▶︎ About Endlessness is available on Curzon Home Cinema.
Sweden: Heaven and Hell was the title of a popular, provocative mondo film of the late 1960s. To judge by the films of the Swede Roy Andersson, though, the view it implies is an extreme one; for Andersson, through six feature films completed in a little under 50 years, has offered a vision of his homeland that is closer to one of those intermediate states, like Limbo or Purgatory. In You, the Living (2007), a Stockholm streetcar can be seen with its destination listed as ‘Lethe’ – one of the five rivers of Hades in Greek mythology.
About Endlessness, Andersson’s latest film, continues in the style that Andersson has pursued since his return in 2000, after a quarter-century absence from features, with Songs from the Second Floor. It comprises a string of vignettes, almost all playing out in a single take, viewed by a locked-down camera with a static frame that holds its human subjects in the philosophical distance of a deep-focus long shot.

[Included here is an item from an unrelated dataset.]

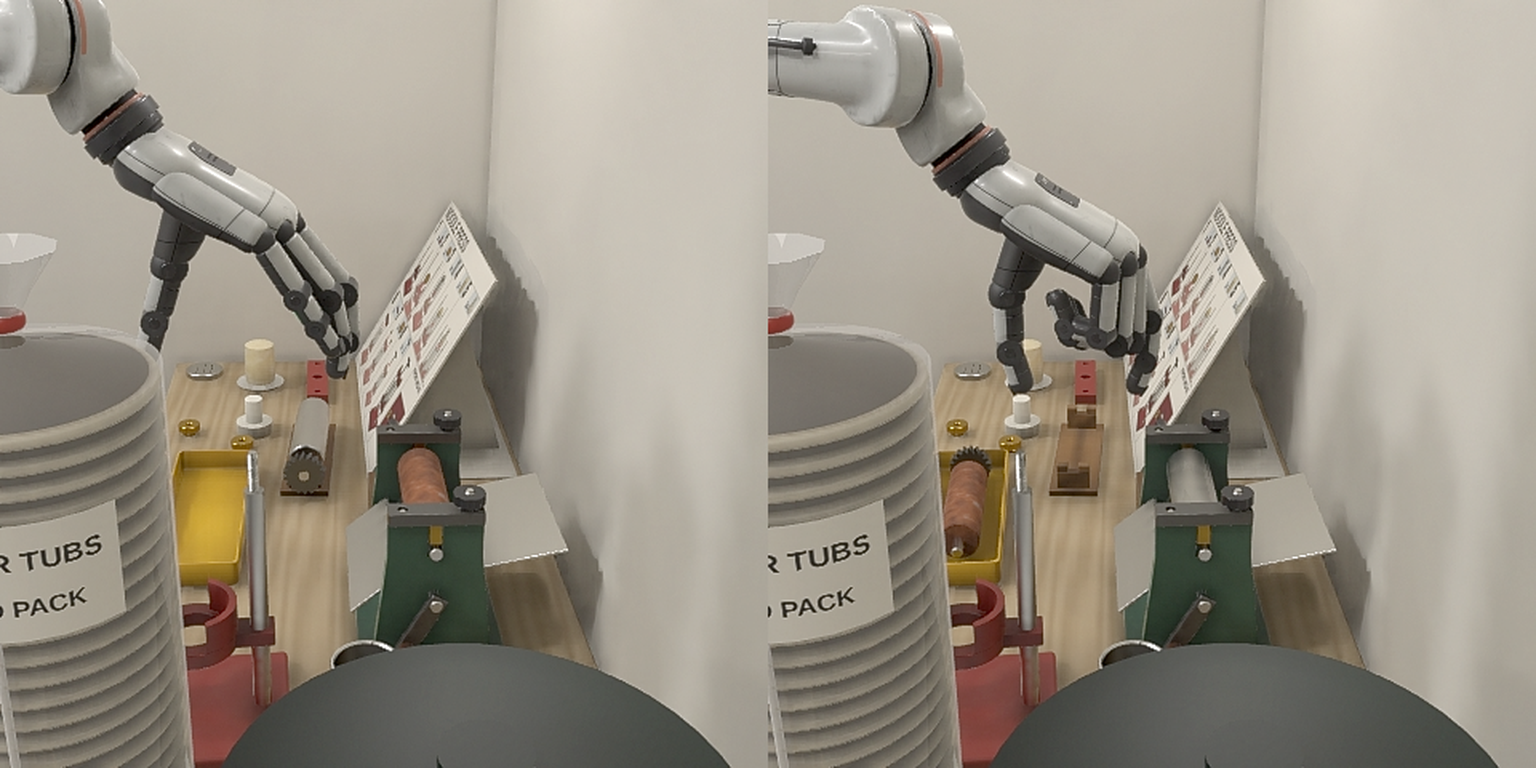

Some of these vignettes play as gags, such as an absentminded waiter sullying an immaculate white tablecloth with red wine by pouring a glass well past the brim, but more often they are without an identifiable punchline. A few characters recur here – a priest seeking medical advice for a crisis in faith, a man in late middle-age rankling over a slight by a former classmate, a pair of lovers soaring through the clouds who might come straight out of Chagall – but most do not. Many will be introduced by an unknown, plainspoken female narrator, seemingly omniscient, explaining the peculiarities and plights of those we see as though reminiscing from a vantage in the distant future, often stating the obvious: “I saw a woman who had problems with her shoe,” she intones, over a woman at a train station, hobbling on a broken heel.

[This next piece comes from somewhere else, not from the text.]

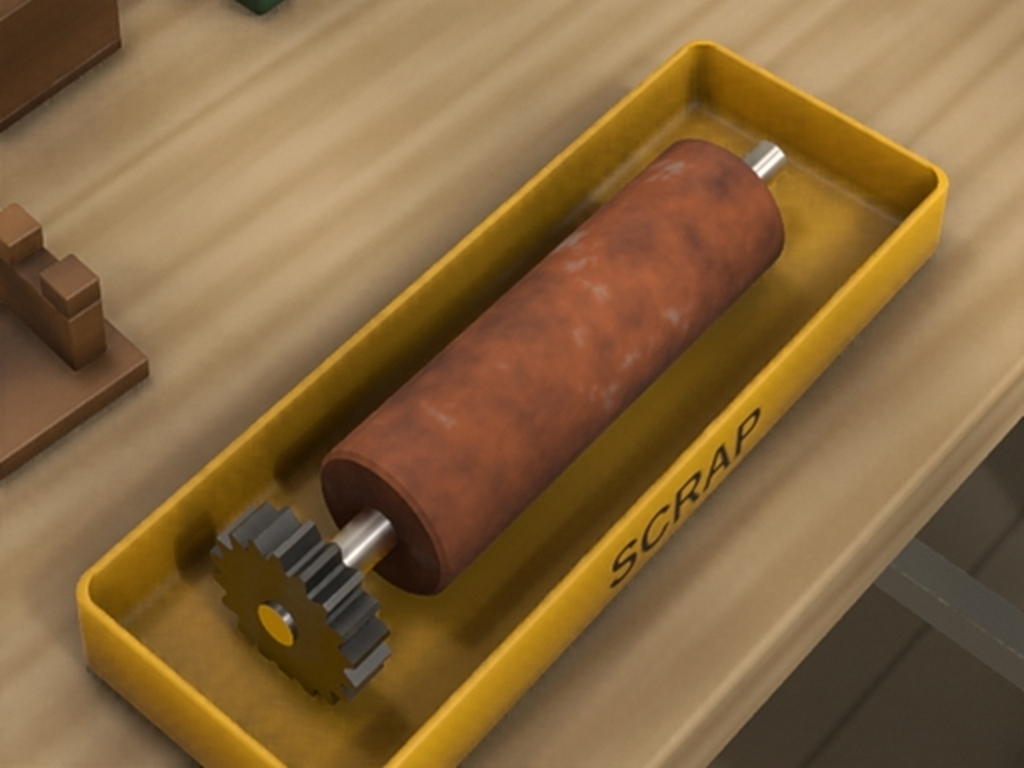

Andersson’s people, pale as deep-sea fish, seem half-ghost, occupants of an underpopulated, etiolated cityscape. Extreme physical types proliferate – the elderly and the infirm, the lined and the lumpen. (That Andersson never got to work with countryman Tor Johnson is a loss to cinema.)

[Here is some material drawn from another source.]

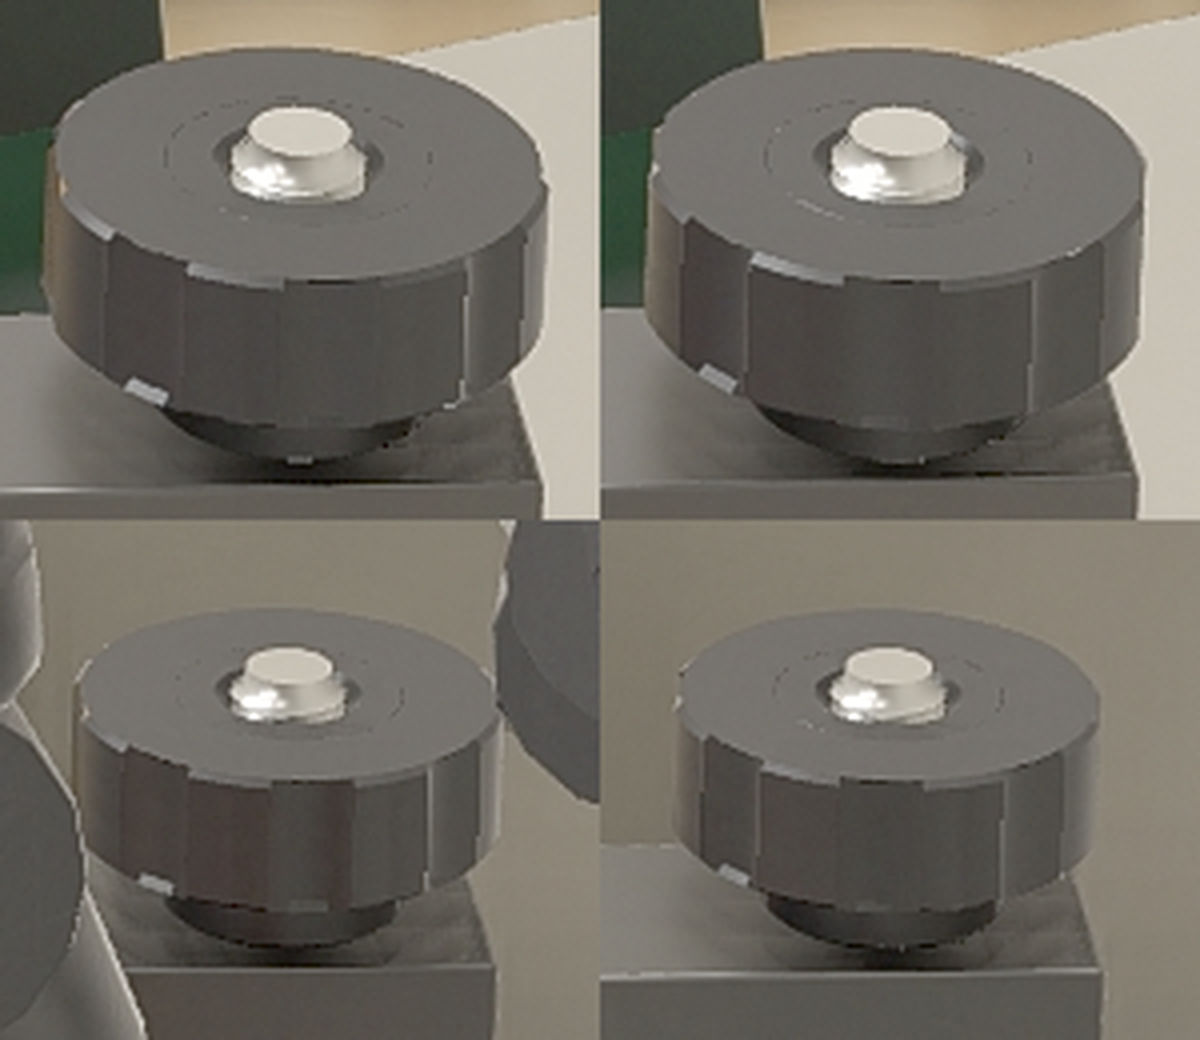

The skies in his Stockholm are overcast or pale; the light in the city is weak and milky; and the walls are bare in the city’s seedy cafés and offices and flats. Greys and off-whites proliferate, and the palette is desaturated, as though colours have lost their will to live in this cold climate. The first words spoken on screen, by a woman watching with a man as a flock of migratory birds disappear in the distance, are “It’s September already,” and as the movie proceeds it seems to sink into winter, near its conclusion arriving at quietly ravishing scenes of snowfall.
Andersson’s Stockholm is distinct to the point of being immediately identifiable because it is a simulacrum conjured up in his studio, created through set design, model-work and green screen. The world of About Endlessness is apparently contemporary – there are computers and teenagers in trainers – though something of the feeling of postwar austerity hangs over the city. Alongside modern scenes of everyday desperation suggesting the eye of a Scandinavian Edward Hopper, there are others that refer to faraway wars: a legless subway busker who we’re informed was crippled by a landmine, or an old couple visiting the grave of a son who we’re told died in an unnamed conflict.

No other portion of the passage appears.